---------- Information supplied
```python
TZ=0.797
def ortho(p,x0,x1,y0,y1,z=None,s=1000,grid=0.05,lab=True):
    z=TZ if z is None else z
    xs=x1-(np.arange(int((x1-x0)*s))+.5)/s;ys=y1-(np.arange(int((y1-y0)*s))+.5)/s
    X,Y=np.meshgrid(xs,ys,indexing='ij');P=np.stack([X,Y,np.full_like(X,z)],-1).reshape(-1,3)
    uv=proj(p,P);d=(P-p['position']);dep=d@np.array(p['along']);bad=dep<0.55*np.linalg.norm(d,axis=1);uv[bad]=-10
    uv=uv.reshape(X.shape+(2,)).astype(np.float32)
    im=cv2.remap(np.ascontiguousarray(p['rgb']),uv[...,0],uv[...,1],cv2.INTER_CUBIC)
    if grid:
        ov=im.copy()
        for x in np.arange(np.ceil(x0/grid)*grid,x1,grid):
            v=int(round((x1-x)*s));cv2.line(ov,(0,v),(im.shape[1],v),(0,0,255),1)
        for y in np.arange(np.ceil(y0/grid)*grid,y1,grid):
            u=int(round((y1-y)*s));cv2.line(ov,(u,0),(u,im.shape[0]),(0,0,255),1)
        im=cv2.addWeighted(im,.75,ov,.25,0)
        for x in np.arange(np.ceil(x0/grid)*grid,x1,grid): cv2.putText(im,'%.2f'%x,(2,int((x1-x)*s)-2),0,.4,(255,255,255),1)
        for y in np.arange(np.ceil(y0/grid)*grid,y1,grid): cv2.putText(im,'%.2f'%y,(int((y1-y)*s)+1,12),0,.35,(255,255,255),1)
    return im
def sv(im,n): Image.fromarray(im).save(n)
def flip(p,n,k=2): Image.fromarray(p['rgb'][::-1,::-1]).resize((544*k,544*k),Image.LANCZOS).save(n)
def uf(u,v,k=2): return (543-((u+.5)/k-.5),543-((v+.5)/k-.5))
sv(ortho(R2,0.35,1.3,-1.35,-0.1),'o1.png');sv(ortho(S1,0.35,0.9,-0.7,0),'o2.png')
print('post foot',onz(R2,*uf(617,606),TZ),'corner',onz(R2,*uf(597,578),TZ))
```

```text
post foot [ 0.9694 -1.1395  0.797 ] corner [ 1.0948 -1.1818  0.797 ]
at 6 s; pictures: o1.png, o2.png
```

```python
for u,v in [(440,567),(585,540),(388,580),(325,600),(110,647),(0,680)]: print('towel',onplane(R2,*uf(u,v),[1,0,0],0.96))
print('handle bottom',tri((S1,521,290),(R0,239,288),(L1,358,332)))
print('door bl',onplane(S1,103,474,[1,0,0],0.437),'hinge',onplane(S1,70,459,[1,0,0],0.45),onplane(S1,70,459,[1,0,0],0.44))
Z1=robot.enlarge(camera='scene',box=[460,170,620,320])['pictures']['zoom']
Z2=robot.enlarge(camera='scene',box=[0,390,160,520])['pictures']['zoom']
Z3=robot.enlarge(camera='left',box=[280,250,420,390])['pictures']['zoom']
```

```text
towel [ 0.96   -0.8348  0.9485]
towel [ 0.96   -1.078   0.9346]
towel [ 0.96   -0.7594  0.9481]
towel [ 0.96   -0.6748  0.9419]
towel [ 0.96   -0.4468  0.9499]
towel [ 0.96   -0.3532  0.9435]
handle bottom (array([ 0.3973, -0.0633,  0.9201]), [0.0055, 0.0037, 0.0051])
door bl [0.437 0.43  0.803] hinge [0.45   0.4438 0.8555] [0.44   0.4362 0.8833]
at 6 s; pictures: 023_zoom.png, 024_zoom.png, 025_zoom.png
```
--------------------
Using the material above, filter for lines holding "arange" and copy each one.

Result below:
    xs=x1-(np.arange(int((x1-x0)*s))+.5)/s;ys=y1-(np.arange(int((y1-y0)*s))+.5)/s
        for x in np.arange(np.ceil(x0/grid)*grid,x1,grid):
        for y in np.arange(np.ceil(y0/grid)*grid,y1,grid):
        for x in np.arange(np.ceil(x0/grid)*grid,x1,grid): cv2.putText(im,'%.2f'%x,(2,int((x1-x)*s)-2),0,.4,(255,255,255),1)
        for y in np.arange(np.ceil(y0/grid)*grid,y1,grid): cv2.putText(im,'%.2f'%y,(int((y1-y)*s)+1,12),0,.35,(255,255,255),1)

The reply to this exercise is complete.